Theo shrugged. “I just sat there and cried. And after a while, they came and defused my Tumbler and dragged me out and took me away. I thought they were going to kill me. I wouldn’t have blamed them. But they didn’t.
“All my life I’d been hearing stories about the cruelty of the barbarians, the way they tortured prisoners, and maybe some are like that, but these ones tended me like I was one of their own sons. They fed me, and explained how sorry they were that they’d have to sell me as a slave. They couldn’t afford to keep Green Storm prisoners aboard, you see, for fear we’d band together and revolt. But I wouldn’t have revolted. They’d made me realize how wrong the Storm are. How stupid it all is, this fighting.”
He looked up at Wren. “That’s why I gave up on the Storm. And now, when they catch me and they find out what I am and what I did, they’re going to kill me.”
“They won’t!” promised Wren. “Because we won’t let them catch you! We’ll get away somehow…”
A growl of engines drowned her out. She stood up cautiously and looked out across the gardens. A huge, battle-scarred white airship was shoving her way in through Cloud 9’s rigging.
“Great gods!” said Theo, looking over Wren’s shoulder. “That’s the Requiem Vortex] That’s her ship!”
Snub-nosed projectors mounted on the airship’s engine pods swiveled this way and that, effortlessly blasting any Flying Ferret that came within range. The Visible Parity Line and the Itsy Bitsy Teeny Weeny Yellow Polka-Dot Machiney were smashed apart by rockets, showering shreds of balsa wood and singed canvas over the crowds who cowered on the Pavilion lawns. An ornithopter called Is That All There Is? fluttered around the airship like a gnat pestering a dinosaur, but it could not pierce the reinforced envelope, and after a few seconds a flight of Stalker birds found it and ripped it into kindling. Damn You, Gravity! plunged toward the airship’s gondola in a desperate attempt to ram it, but more rockets battered it aside, and it went plowing through the flank of one of Cloud 9’s outer gasbags. The Pavilion shuddered, the screaming guests on the lawn began to scream still louder, and the whole deck plate tilted steeply as some of the gas that had been supporting it went spewing into the night.
Orla Twombley and the other surviving Ferrets, realizing that they could do no more, turned tail and sped away.

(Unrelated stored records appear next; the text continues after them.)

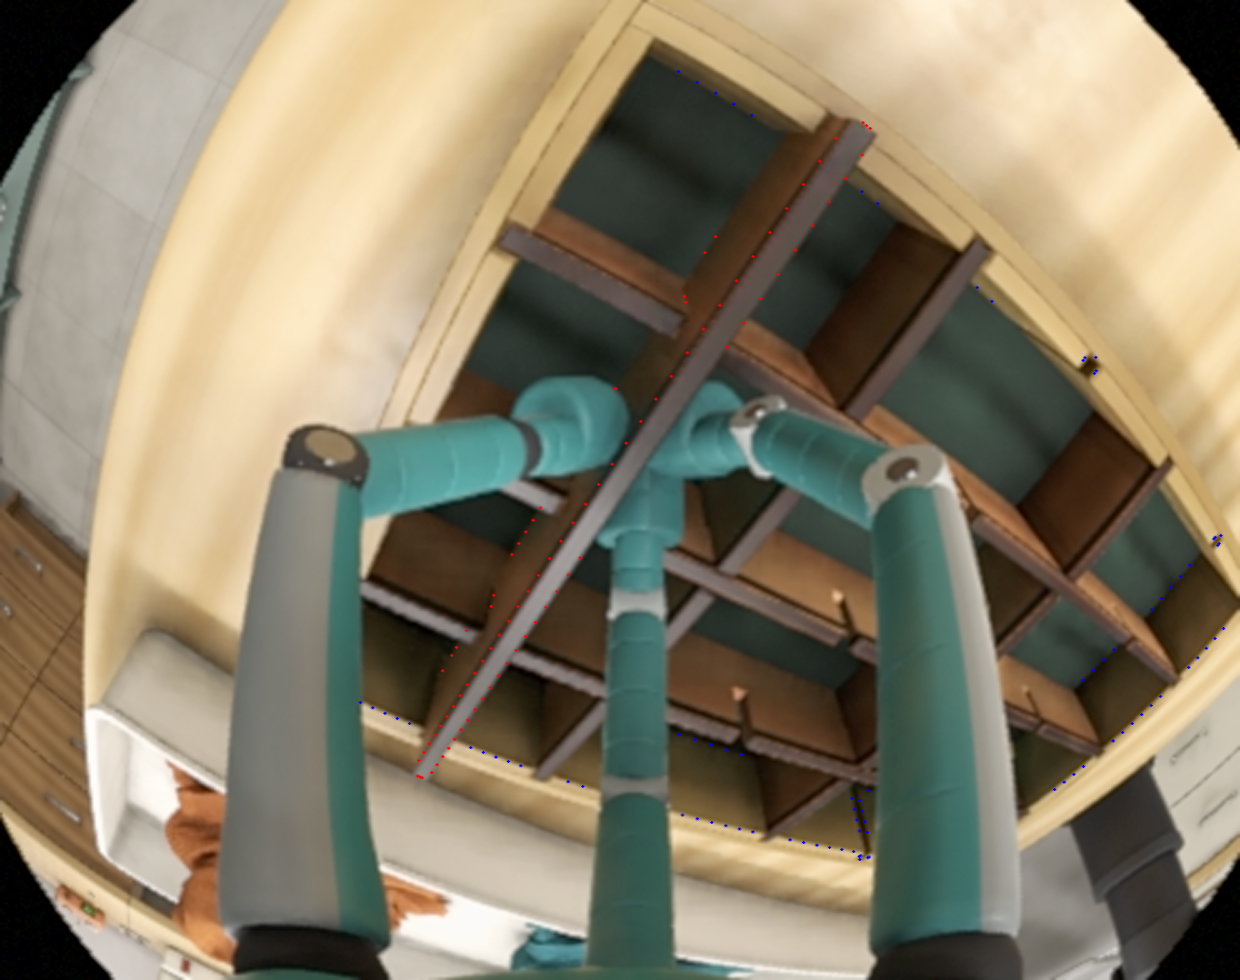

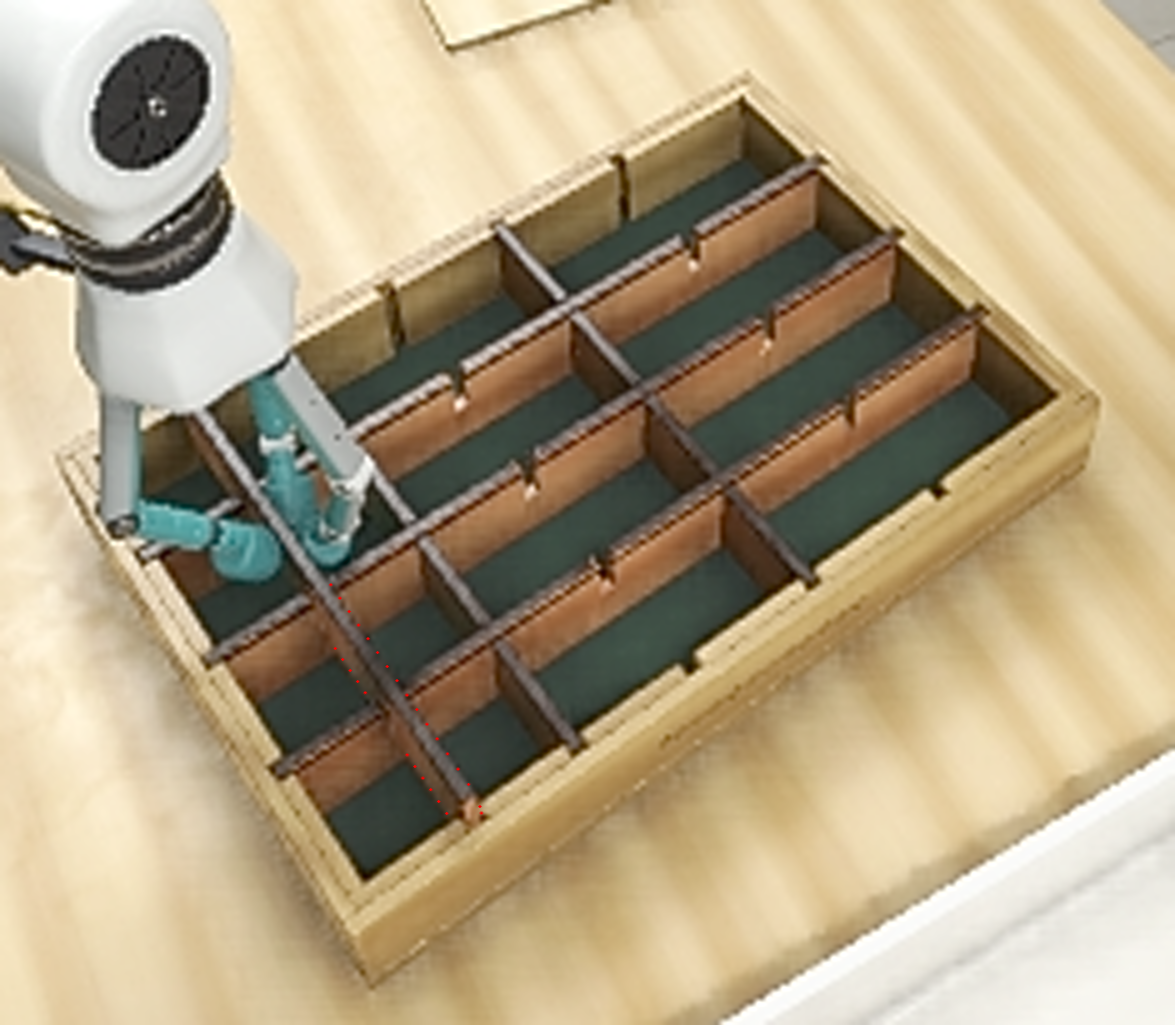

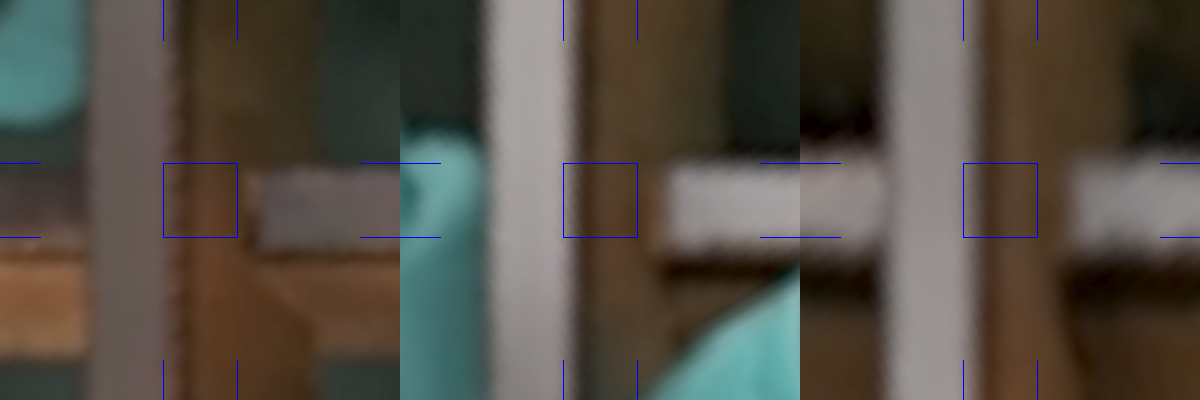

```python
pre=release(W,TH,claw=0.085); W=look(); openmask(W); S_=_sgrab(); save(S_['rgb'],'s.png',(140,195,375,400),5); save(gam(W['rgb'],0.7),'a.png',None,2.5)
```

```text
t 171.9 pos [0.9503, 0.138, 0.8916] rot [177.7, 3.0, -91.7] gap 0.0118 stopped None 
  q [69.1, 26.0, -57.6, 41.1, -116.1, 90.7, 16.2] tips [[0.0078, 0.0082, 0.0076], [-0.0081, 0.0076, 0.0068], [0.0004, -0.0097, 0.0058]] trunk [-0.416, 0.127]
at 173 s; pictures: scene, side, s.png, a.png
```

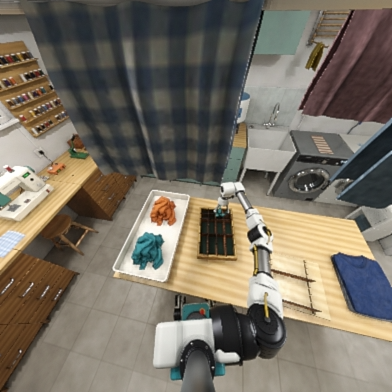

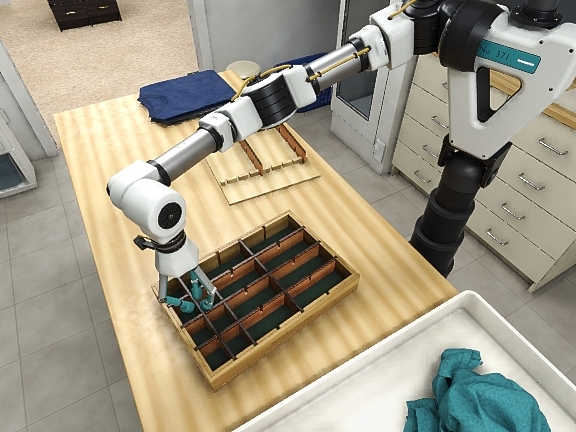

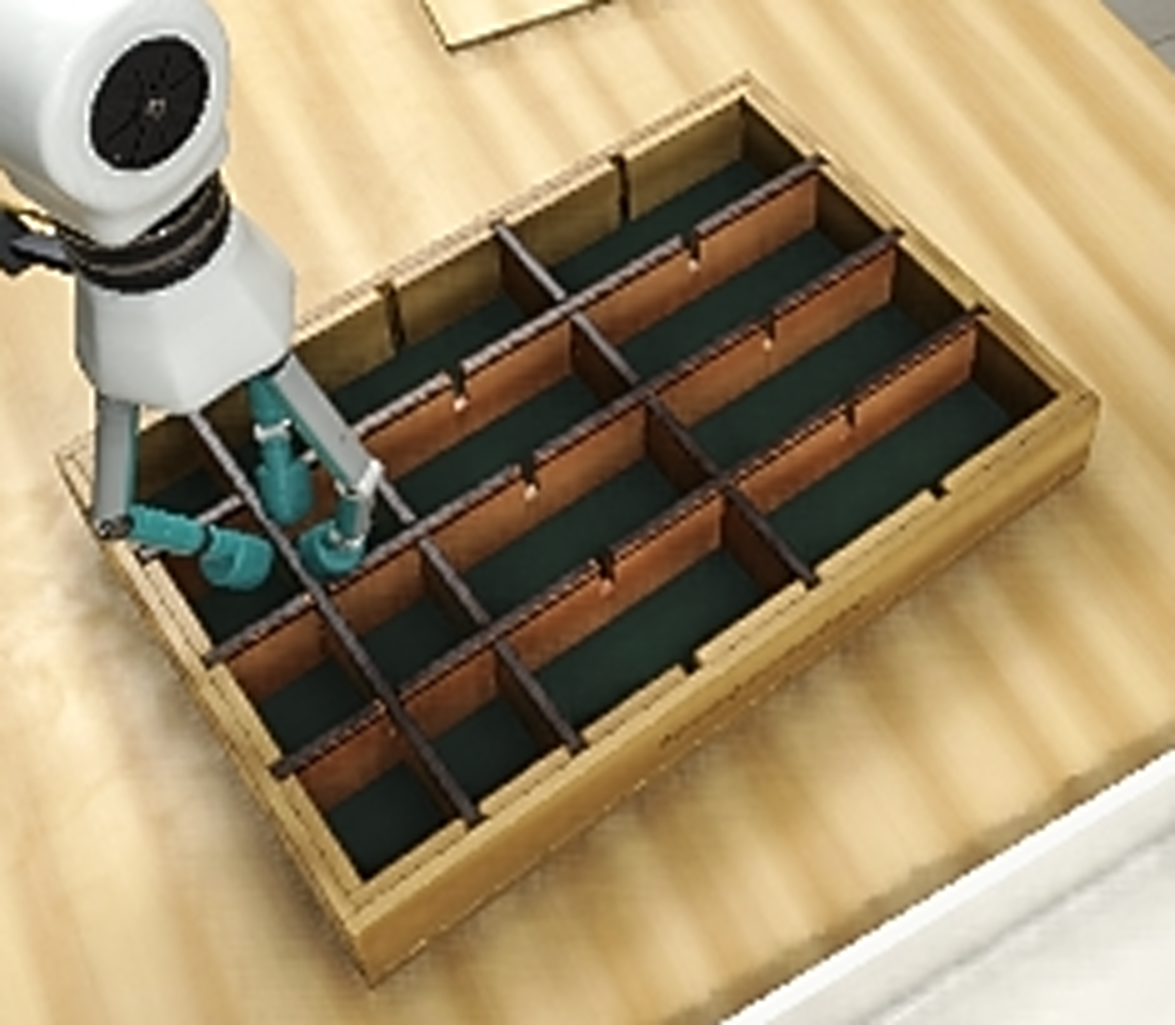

Wren shielded her face against the dust and smoke as the Requiem Vortex swung her engine pods into landing position and touched down on the lawns of Cloud 9. Party guests who had fled the Pavilion earlier now came fleeing back past Wren and Theo’s hiding place, or stood their ground and fashioned flags of surrender out of shirtfronts and napkins. Redcoats hared through the shrubbery flinging down their weapons and trying to rid themselves of their fancy uniforms. Machine guns nattered among the ornamental palms. From the open hatches of the warship’s gondolas spilled spiky armored shapes.